De pronto nos arriesgamos a escribir y lo primero que hicimos fueron
imitaciones.
Si escribir era decir las cosas con gracia y evitar aquello
que Lezama Lima describiría como la actitud de tortugones amoratados con la
cual “halgunos hescritores” velan armas para recibir el contacto con las musas,
entonces había para nosotros otra oportunidad sobre la tierra.
Eso, la liberación de la lengua castellana y de la imaginación
desaforada e irredenta de estos pagos, que habitaba en los sitios más humildes
de nuestros pueblos latinoamericanos se convirtieron en universales.
Y a ello había que agregar cierta disposición en mangas de
camisa para decir y nombrar las cosas, que alguna vez a Gabo le hizo elogiar el
castellano que se hablaba en México, y ponía como ejemplo la diferencia entre
méndigo y mendigo: mendigo es el que pide limosna y méndigo el que no la quiere
dar.
Desde entonces muchas aguas pasaron bajo los puentes. Vargas
Llosa hizo un estudio definitivo sobre la obra de Gabo que tituló Historia de
un deicidio, que hasta hoy es el mejor taller literario.
Sin embargo, recuerdo con especial cariño la lectura de las
primeras columnas de Gabo que reunió en el volumen Textos costeños, entre las
cuales figuran sus célebres “Jirafas”, a juzgar por la forma alargada de la
columna de opinión.
Este fue un taller inagotable para nosotros, que aprendíamos
esa zona amable del periodismo, que es opinar sobre todos y sobre todo, pero
sin dejarse tentar por la costumbre de acartonarse y decir cosas profundas.

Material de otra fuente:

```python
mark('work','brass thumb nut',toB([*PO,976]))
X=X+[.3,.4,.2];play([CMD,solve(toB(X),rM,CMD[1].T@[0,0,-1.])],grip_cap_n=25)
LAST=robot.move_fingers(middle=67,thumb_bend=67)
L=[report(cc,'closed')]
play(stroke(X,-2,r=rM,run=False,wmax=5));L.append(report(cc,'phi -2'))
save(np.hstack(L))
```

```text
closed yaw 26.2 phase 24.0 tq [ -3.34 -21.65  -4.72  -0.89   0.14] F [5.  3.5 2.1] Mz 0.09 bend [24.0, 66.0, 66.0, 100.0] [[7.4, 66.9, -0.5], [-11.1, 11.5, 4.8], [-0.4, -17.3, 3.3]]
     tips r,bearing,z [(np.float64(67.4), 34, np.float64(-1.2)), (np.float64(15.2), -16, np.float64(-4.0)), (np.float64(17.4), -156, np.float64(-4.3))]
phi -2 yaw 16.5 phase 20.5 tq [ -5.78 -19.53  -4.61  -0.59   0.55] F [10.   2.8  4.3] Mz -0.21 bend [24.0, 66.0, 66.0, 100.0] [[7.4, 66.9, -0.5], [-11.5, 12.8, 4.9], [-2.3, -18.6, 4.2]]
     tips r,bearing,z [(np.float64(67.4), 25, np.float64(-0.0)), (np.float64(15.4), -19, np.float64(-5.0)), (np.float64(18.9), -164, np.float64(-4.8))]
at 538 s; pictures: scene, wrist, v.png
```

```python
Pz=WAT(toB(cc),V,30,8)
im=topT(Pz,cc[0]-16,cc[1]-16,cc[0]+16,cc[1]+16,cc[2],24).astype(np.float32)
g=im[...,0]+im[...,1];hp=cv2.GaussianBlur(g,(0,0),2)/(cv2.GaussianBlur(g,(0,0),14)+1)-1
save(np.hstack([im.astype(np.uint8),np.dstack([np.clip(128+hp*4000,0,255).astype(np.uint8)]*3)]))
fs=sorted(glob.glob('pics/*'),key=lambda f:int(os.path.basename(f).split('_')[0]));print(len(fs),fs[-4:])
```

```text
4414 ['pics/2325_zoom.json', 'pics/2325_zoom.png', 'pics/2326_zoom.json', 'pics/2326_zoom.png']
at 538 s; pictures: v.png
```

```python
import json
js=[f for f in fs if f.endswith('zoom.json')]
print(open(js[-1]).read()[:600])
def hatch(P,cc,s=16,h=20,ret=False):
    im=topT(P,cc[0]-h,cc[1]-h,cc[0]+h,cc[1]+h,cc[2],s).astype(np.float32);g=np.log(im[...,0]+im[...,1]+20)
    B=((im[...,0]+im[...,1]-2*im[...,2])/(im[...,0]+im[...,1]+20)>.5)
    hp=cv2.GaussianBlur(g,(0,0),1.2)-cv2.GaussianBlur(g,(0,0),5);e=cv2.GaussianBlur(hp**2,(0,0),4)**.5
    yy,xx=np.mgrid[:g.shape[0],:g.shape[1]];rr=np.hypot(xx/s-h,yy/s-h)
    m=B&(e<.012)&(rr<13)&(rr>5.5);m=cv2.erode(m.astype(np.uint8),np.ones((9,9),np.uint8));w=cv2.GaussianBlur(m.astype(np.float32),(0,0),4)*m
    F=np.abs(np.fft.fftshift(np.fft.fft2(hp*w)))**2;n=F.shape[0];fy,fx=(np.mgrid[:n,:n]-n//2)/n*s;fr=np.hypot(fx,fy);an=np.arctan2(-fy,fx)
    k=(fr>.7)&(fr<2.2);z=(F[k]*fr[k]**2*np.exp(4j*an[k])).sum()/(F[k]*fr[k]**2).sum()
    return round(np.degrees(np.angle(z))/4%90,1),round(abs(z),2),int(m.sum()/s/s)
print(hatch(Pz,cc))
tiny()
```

Con la Fundación del Nuevo Periodismo, grandes periodistas
como Gabo, Tomás Eloy Martínez y su esposa, Susana Rotken, trataron de
estimular una dimensión ética en el ejercicio de lo cotidiano y ella escribió
un libro inolvidable sobre una invención del Nuevo Mundo, la crónica y los
cronistas.
Para sorpresa de sus lectores, resulta que un 70 % de la
obra de Darío, de Martí, de Amado Nervo, de César Vallejo y, por supuesto, de Gabo,
fue crónica periodística, pero por una convención decimonónica los críticos no
consideran sino sus poemas o novelas, algunos de los cuales han envejecido en
el tiempo.
La integridad intelectual y moral, la mansedumbre y simpatía
con que defendió los movimientos populares en América Latina y su apoyo
efectivo a la Revolución Cubana lograron que todos, en forma unánime,
festejáramos la concesión del Premio Nobel a un escritor que rememoró en su
discurso de aceptación a las víctimas de las dictaduras.
Palabras nobles, lecciones enormísimas vertidas en un
discurso corto pero compartido por su público.
Alguna vez elogió a un niño que hizo una pregunta de gran
literatura: Señor, ¿no vio pasar a una señora que iba sin un hijo como yo?